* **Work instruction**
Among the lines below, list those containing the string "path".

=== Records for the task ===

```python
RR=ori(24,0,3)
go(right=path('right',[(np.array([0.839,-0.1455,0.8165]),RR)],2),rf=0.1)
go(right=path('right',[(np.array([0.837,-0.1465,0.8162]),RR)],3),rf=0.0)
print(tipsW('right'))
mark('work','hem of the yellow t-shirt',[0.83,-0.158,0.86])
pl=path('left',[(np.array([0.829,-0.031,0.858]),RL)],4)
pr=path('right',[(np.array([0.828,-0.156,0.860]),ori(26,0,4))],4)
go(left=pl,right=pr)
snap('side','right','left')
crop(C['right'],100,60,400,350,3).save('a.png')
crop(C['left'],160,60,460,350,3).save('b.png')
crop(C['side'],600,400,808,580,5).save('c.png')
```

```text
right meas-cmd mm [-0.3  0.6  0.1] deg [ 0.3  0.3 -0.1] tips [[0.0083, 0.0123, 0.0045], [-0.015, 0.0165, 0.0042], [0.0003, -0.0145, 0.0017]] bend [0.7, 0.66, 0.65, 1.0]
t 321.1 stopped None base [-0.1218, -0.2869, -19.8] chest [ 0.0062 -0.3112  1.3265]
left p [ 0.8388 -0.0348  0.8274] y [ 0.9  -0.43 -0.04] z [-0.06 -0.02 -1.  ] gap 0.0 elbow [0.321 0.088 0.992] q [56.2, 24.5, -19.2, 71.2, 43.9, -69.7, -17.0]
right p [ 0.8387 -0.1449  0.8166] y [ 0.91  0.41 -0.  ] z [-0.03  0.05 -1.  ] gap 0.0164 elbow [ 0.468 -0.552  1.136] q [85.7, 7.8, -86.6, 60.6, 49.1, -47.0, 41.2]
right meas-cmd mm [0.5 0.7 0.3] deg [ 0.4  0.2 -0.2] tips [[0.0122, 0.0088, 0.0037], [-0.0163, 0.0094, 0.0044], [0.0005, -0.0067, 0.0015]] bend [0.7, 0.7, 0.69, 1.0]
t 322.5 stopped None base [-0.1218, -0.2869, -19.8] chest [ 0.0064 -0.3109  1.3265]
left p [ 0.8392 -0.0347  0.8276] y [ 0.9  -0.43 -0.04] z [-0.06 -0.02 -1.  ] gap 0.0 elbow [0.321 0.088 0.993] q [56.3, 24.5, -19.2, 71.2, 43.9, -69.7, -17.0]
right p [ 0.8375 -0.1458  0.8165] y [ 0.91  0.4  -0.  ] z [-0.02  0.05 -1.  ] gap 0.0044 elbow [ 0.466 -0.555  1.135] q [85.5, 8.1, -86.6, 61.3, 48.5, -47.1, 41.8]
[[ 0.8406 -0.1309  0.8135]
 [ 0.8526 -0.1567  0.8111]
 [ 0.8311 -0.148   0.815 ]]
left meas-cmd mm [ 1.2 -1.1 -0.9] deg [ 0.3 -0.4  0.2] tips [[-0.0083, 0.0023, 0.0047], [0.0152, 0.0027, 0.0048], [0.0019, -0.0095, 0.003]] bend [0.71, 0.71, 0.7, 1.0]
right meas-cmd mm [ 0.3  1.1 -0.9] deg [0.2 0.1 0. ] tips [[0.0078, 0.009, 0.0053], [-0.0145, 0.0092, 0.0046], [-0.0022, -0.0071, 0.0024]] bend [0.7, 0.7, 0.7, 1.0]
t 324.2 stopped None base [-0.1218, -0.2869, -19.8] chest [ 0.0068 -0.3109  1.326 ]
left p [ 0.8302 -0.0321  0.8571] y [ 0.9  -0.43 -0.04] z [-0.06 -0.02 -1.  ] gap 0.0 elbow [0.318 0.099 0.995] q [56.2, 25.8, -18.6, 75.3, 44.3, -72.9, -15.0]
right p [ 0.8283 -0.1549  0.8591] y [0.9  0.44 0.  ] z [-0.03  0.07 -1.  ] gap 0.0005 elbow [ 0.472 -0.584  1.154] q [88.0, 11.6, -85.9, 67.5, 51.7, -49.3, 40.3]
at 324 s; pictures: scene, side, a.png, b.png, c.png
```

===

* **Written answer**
go(right=path('right',[(np.array([0.839,-0.1455,0.8165]),RR)],2),rf=0.1)
go(right=path('right',[(np.array([0.837,-0.1465,0.8162]),RR)],3),rf=0.0)
pl=path('left',[(np.array([0.829,-0.031,0.858]),RL)],4)
pr=path('right',[(np.array([0.828,-0.156,0.860]),ori(26,0,4))],4)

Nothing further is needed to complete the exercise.